上位チームには強いと言われながらも、仙台と横浜FCという上位を争っている2チームに2連敗。第1クールでの苦い経験である3連敗は、何としても阻止しなければならなかった。

これまで比較的、柏に対して引いて守ってくるのは下位チームであり、そんなチームに対する攻撃の仕方や気持ちの保持に波を生んでいた柏だったが、前節は3位の横浜FCが徹底して引いて守ってくる態勢に面食らい、結果として敗戦を喫した。J1昇格が具体化する第4クール、勝点1つ1つの重さが目の前に突きつけられた、そんな中2日で草津を迎えた久々のホーム戦。
雨が落ちるのではと心配された日立柏サッカー場の上空も、雲が浮かびながら明るめの空。キックオフ直前には、15時キックオフの神戸と14時キックオフの横浜FCが共に勝点3を増やした結果が出ていた。柏ゴール裏で勇ましく響くコールによっても、本当に『絶対に負けられない戦い』だと実感する。
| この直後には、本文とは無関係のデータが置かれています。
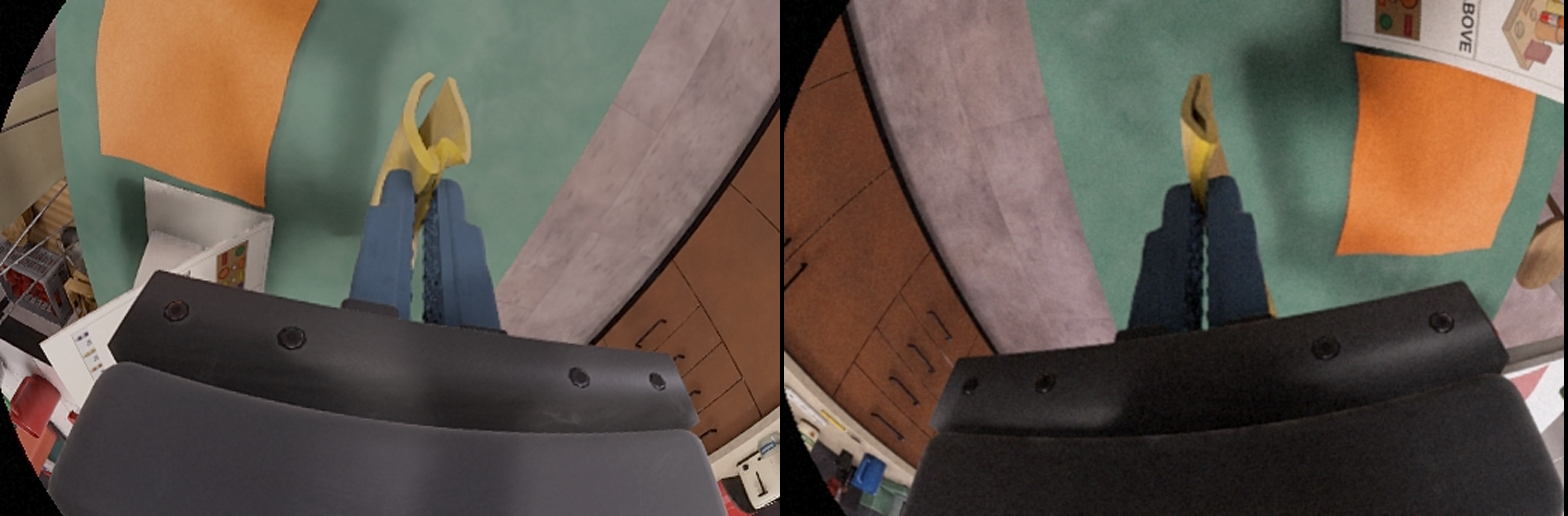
そして迎えたキックオフ。MFディエゴが出場停止であるという今節いちばんの心配を含んで臨む柏の布陣は4‐5‐1。トップ下には、第25節の山形戦(7/1@山形県)以来2度目のスタメンとなるMF佐藤。そして4バックのサイドには「前節でも良かった(石崎監督)」と評価を受けてホームでの初スタメンとなるDF石川と、第37節の湘南戦(9/2@柏)での活躍を買われたDF蔵川。中盤アウトサイドの右には4試合ぶりにMF谷澤が入って、FW北嶋の1トップでスタートした。対する草津は4‐4‐2で、MF秋葉、DFチカ、MF鳥居塚の3ボランチにトップ下はMF島田という前節(vs山形@群馬陸)と同じ布陣。
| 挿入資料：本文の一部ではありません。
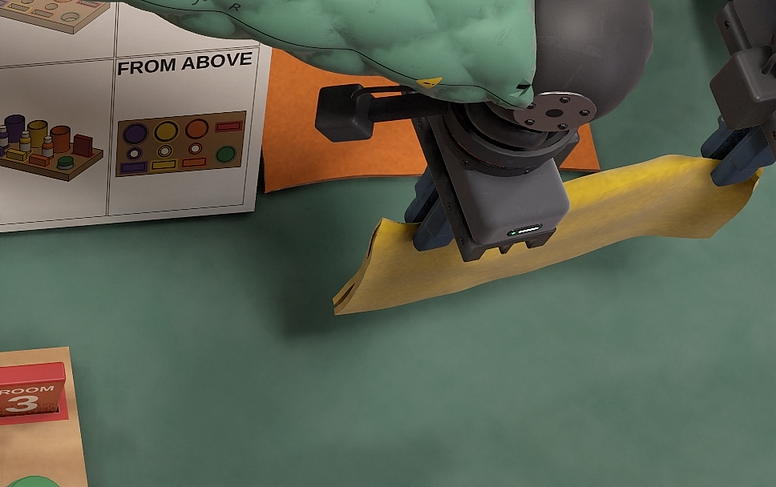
『絶対に負けられない』という石崎監督の期待に充分に応えた今日の柏イレブン。草津のゲームメーカーMF島田も「選手一人一人の技術や判断や質の差を感じたし、ビルドアップするレベルを変えていかないとあのプレスには勝てない」と舌を巻いた。ボールを前へ前へと回し、前線からのプレスが実に良く効いていた今日の柏はまさに圧巻だった。
前半8分、MFリカルジーニョのFKをニアで受けたFW北嶋のヘディングがぴたりと決まった先制弾で、柏の勢いは加速する。「相手が3ボランチ気味だったので、石川と意識してあがっていくことが出来た」とDF蔵川が話したように最終ラインのDFも前へ中央へと攻め上がり、その後も得点チャンスを作った。シュート数を見ても、柏(前半9本、後半9本)の18本に対して草津は(前半2本、後半2本)4本と歴然だった試合展開は「完敗といっていいですね。我々があそこのプレッシャーをかいくぐる力がない限り、勝つことは難しい」とまで草津・植木監督に言わせた。「自陣でボールを取られることも多かった」と草津・島田が悔しがるほど、後半も草津陣内でも激しさを増す柏のプレス。そして後半23分には、FW北嶋がキープしたボールをDF蔵川が受け、中央にいたMFリカルジーニョが落ち着いて右足で決めて追加点。第4クール初戦を2-0と勝利で飾り、3試合ぶりの勝点3を聖地のホームでモノにした選手達からは安堵と笑顔の表情がこぼれた。

第3クールでの勝点が目標の25からマイナス6で終えている柏は、第4クールの11試合も『絶対に負けられない』戦いが続く。そんな中で攻撃の起点としても「これまではディエゴ経由が多かった(DF鎌田)」が、2試合不在の不安を払拭する今節の石崎采配は今後の収穫になったと言えよう。「昇格のために移籍してきたから」と「練習中から高い集中力で今季の石崎サッカーを習得しようと心掛けている」と話すMF佐藤が、FW北嶋を孤立させない距離に位置して「実戦で長い時間試すことが出来た」一戦。「(トップ下は)サイドよりかなりチャンスがある」とMF佐藤は振り返ったが、北嶋や鈴木達に李忠成などにしても、あと3〜4本ゴールが入ってもおかしくなかった。これは、「今後はトータルの得失点差も順位に影響が出てくる(石崎監督)」という第4クールならではの課題となる。
一方、草津も今月から移籍してきた「経験もありコーチング出来てタメも作れる(MF島田)」刺激剤のベテランMF秋葉効果が垣間見られ、今後に期待が募る一戦だった。